The presidency of Donald Trump — and the horrifying likelihood of what is to come if he is allowed to remain in office — must be stopped.
Now.
Any federal official who does not respond to Tuesday’s threat in a manner befitting their own constitutional obligations in light of Trump’s past actions will bear a part of the responsibility for what follows.
How we got here and what needs to happen
Donald Trump should have been impeached and removed from office on January 6, 2021, or in the days the followed. That would have stopped all of this.
In the absence of that, he should have been impeached and convicted once he left office, again, preventing all of this.
Had that failed, the Department of Justice in the Biden administration should have acted more quickly to prosecute Trump for his effort to overturn the 2020 presidential election — one of the most fundamental domestic failings a president could engage in. His conviction likely would have stopped this.
The Supreme Court should have, quite simply, gotten the case over the Insurrection Clause of the Fourteenth Amendment right, and Trump’s removal from the ballot should have been allowed.
The Supreme Court should have resolved the immunity case in a way that reflected what lower courts and most scholars believed: Trump, as a former president, could have — and should have — faced accountability for his lawless actions.
But, none of that turned out that way, and a majority voted for Trump in 2024.
An overwhelming majority, however, now disapproves of the way Trump is abusing his office.
The people understand that what Trump is doing is wrong. This is not only shown in polls. It also has been shown in special elections across the country, and it has been shown in the streets — as millions upon millions have gone out to protest this man who abuses this office for his own gain, often seemingly only out of vengeance, or even simply because he believes he can.
His domestic abuses of the nation and its people have included efforts to turn troops on the American public and his extremist immigration enforcement policies have led to the killings of Americans and others in our nation. His administration’s demeaning of Congress by ignoring the laws, including appropriations, that it had passed and the growing number of violated court orders show an abuse of the balance of powers.

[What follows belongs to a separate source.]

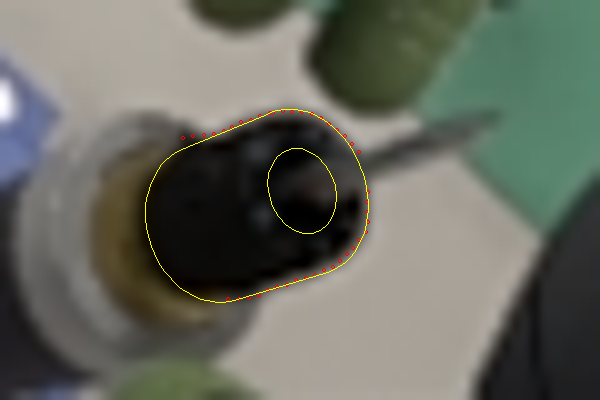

His global lawlessness — from boat-strike murders to kidnapping presidents to threatening to destroy a “whole civilization” — is without justification, continual, and getting worse by the day.
Trump may believe that he set a red line on Tuesday morning, but the red line is one that was set for those officials who can — and must — stop this.

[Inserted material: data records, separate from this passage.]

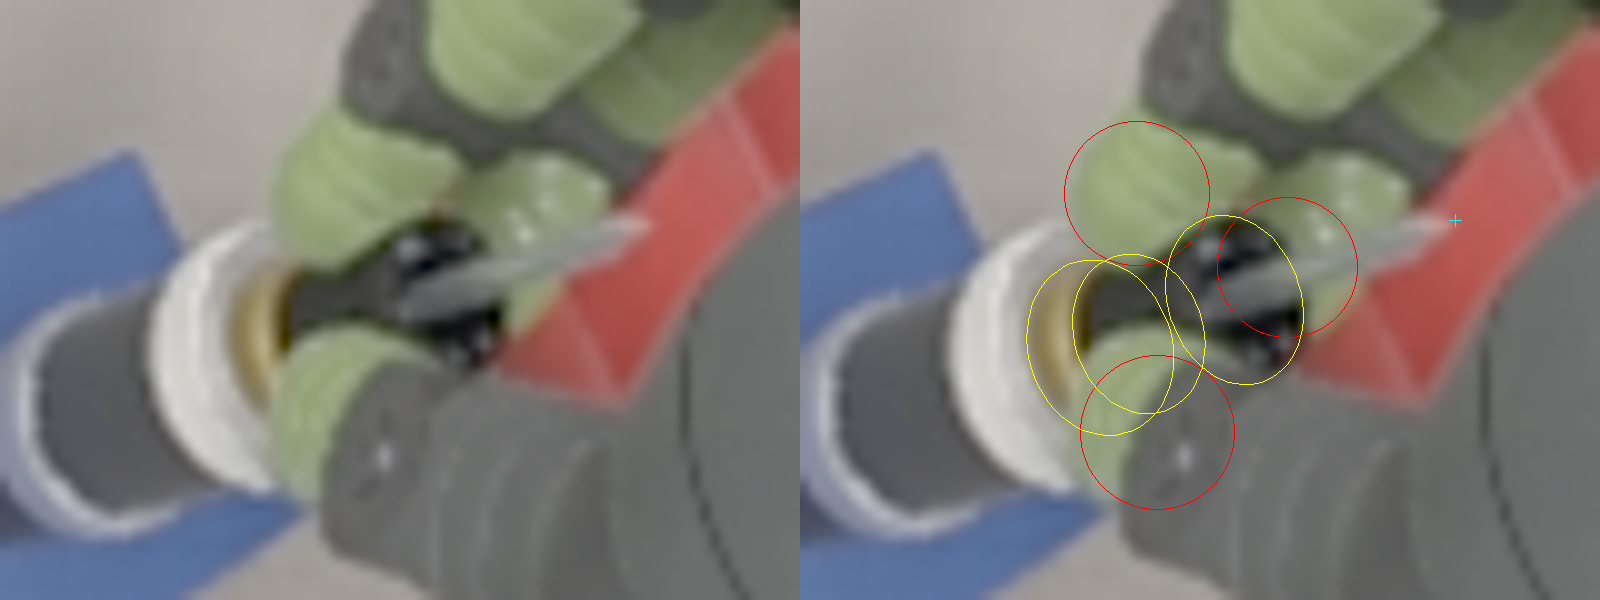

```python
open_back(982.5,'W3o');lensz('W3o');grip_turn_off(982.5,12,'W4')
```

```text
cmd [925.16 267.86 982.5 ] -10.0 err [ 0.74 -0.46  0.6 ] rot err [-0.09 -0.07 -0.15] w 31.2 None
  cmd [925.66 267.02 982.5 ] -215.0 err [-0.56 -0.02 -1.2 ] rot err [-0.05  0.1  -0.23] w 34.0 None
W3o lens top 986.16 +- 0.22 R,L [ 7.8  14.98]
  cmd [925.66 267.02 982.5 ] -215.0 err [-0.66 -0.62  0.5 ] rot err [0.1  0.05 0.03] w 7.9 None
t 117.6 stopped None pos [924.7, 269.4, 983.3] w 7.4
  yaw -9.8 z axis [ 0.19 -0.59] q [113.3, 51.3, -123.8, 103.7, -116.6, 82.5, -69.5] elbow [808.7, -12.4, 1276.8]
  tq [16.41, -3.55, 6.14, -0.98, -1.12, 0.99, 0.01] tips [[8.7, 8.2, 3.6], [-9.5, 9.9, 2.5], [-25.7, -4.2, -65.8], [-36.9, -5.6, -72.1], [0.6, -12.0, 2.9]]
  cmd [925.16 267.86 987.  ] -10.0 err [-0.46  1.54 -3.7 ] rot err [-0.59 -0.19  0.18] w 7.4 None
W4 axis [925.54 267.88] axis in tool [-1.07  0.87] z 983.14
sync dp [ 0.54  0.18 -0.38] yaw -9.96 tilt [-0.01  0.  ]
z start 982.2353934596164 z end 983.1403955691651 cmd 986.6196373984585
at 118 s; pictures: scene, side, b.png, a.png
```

Invoke the Twenty-Fifth Amendment now, for it could not be more clear that “the President is unable to discharge the powers and duties of his office.”







Trump is committing war crimes against Iran; he must be stopped immediately, and impeached NOW!
Chris, thank you for saying what so many are thinking. I’m wondering something. If such a proceeding were to start, is there something in the amendment that would stop Trump from firing the members of his cabinet who were involved?